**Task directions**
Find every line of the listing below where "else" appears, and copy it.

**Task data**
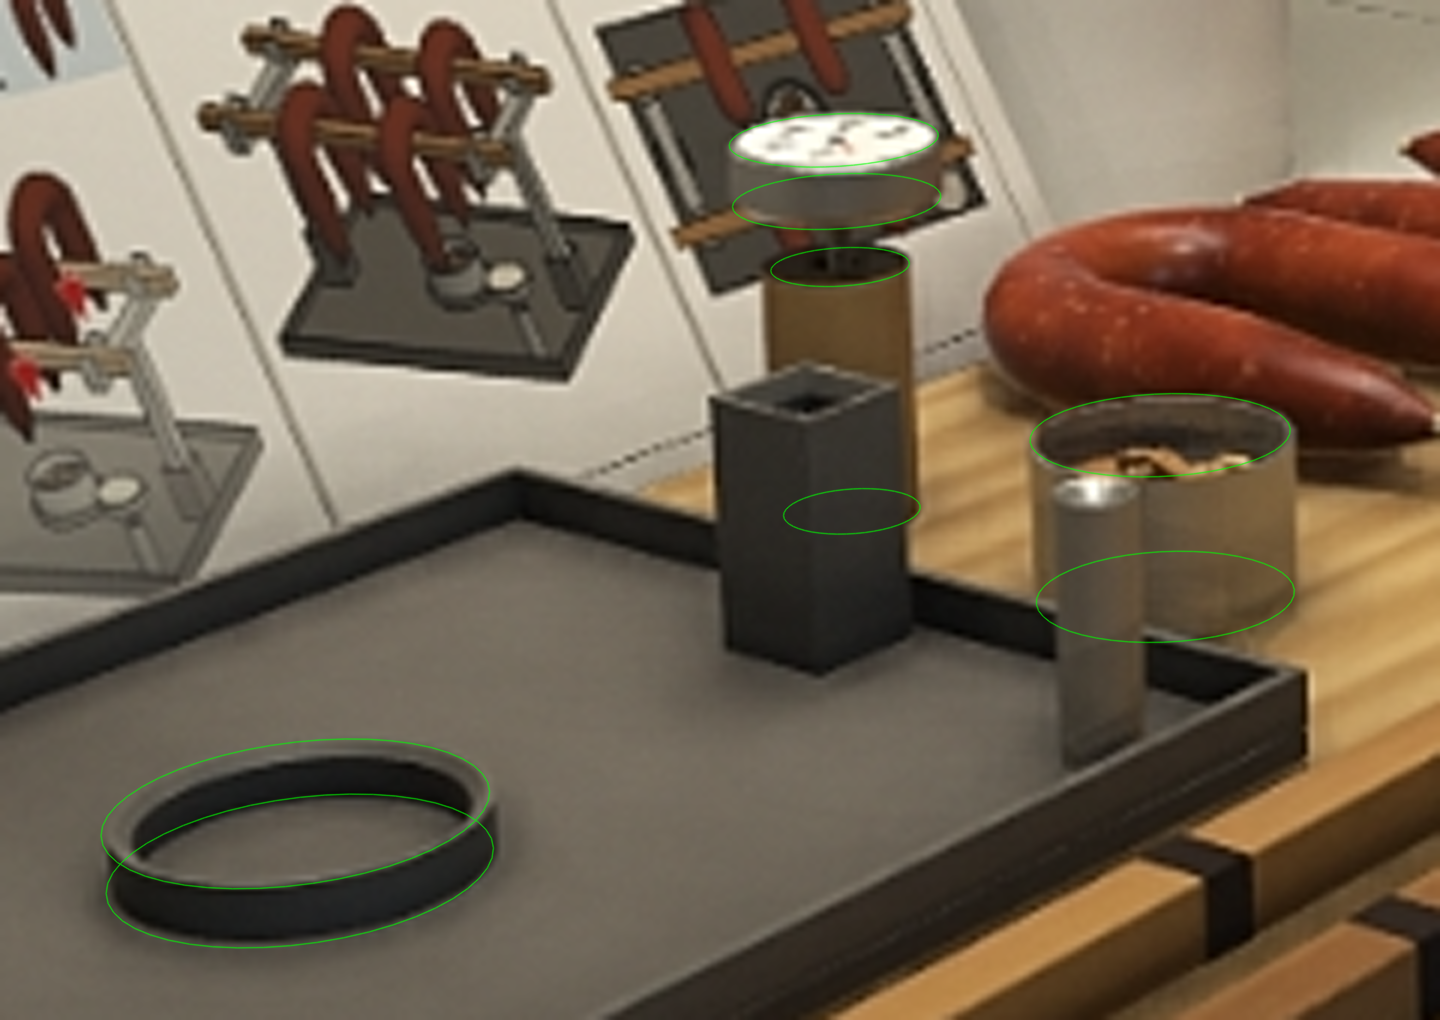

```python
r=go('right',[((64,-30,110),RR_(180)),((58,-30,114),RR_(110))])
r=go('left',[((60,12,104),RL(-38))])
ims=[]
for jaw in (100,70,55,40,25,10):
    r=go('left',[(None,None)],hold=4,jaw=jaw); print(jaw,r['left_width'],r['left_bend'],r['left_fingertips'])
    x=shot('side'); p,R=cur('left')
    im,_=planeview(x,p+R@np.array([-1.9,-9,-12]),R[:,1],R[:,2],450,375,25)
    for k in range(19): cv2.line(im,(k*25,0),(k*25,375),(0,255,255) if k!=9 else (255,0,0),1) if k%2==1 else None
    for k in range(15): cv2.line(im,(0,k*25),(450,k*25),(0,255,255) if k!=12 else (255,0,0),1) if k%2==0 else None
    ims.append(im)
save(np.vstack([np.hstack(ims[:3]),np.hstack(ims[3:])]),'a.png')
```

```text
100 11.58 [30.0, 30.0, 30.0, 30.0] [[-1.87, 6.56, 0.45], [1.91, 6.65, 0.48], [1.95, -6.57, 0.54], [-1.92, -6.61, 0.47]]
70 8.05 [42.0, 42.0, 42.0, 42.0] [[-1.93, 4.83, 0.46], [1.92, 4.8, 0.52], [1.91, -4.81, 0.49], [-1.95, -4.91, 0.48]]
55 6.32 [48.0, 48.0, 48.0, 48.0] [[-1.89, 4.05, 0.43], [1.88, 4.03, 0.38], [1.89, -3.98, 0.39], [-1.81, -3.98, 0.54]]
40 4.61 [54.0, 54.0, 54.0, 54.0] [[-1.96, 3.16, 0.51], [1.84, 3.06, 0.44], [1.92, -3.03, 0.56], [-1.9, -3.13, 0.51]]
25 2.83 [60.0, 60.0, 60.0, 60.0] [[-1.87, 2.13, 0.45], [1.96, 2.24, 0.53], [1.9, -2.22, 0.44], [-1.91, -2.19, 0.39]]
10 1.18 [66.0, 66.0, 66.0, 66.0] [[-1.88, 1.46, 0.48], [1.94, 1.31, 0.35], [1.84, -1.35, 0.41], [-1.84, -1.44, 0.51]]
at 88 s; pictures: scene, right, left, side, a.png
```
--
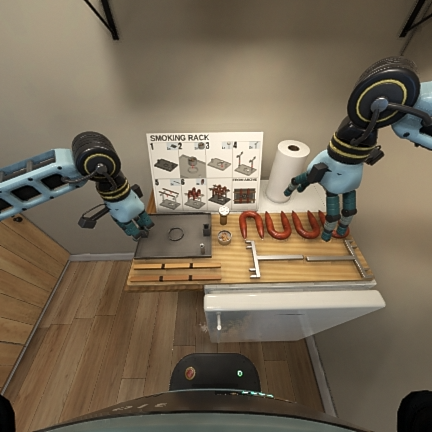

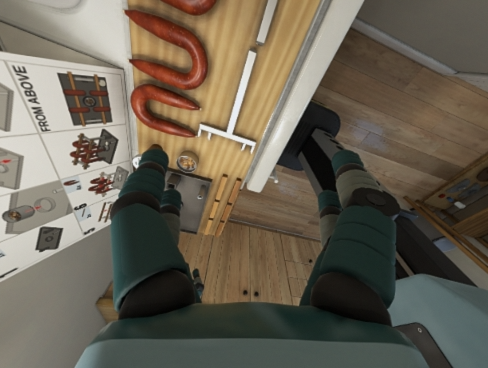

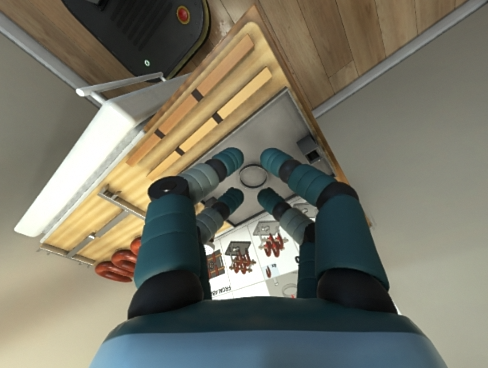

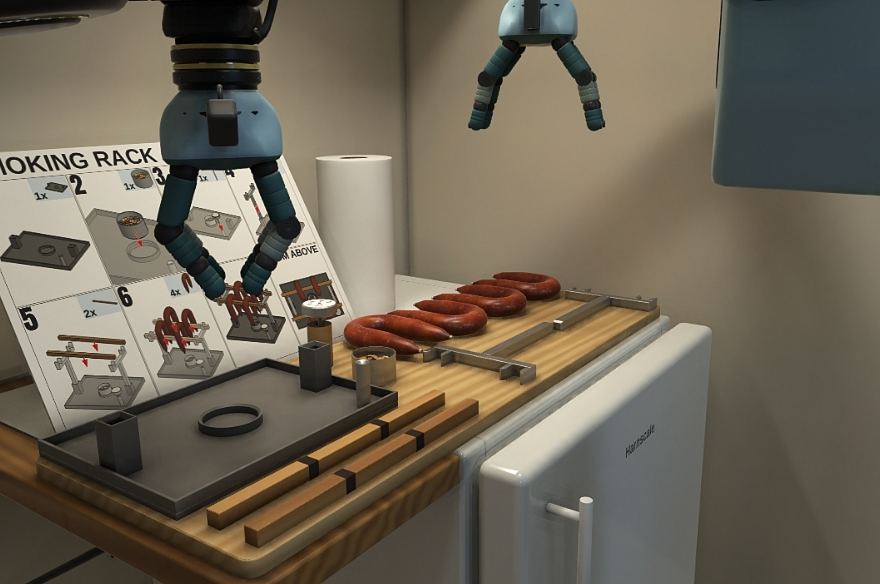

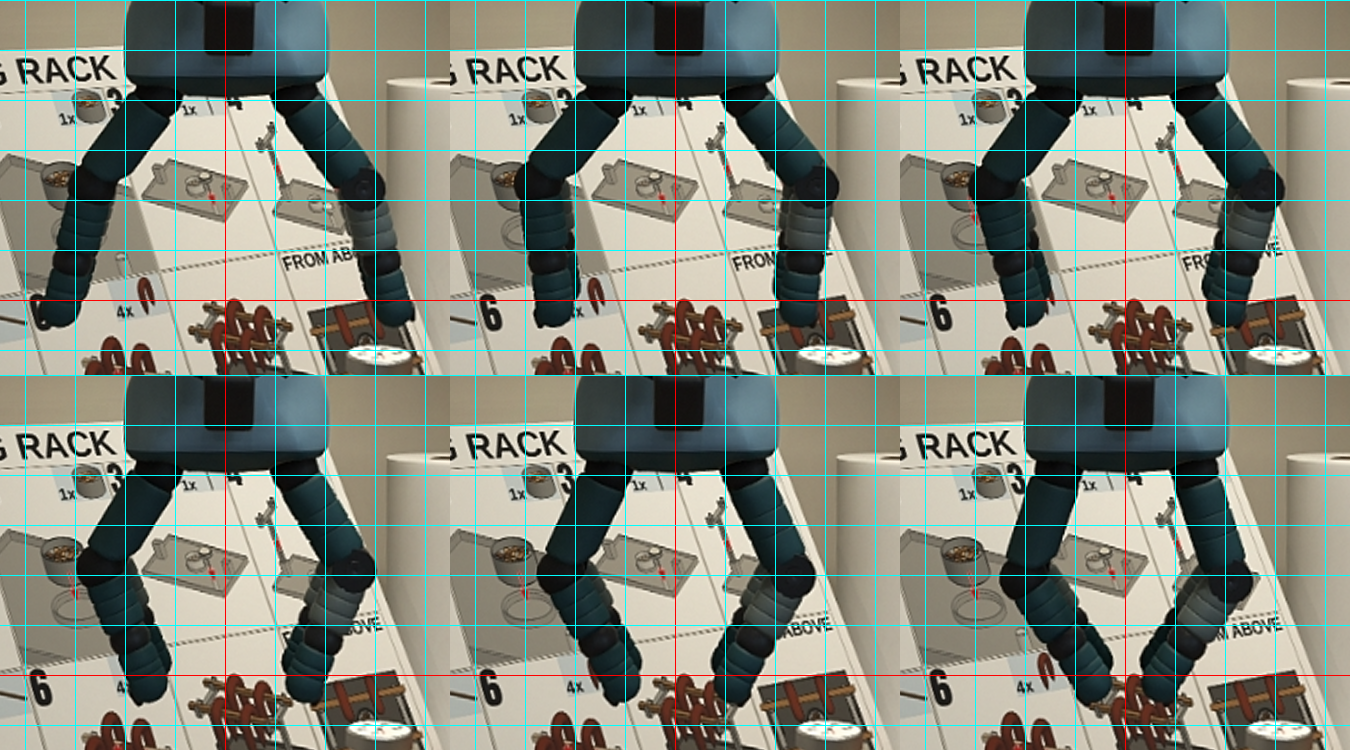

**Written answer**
    for k in range(19): cv2.line(im,(k*25,0),(k*25,375),(0,255,255) if k!=9 else (255,0,0),1) if k%2==1 else None
    for k in range(15): cv2.line(im,(0,k*25),(450,k*25),(0,255,255) if k!=12 else (255,0,0),1) if k%2==0 else None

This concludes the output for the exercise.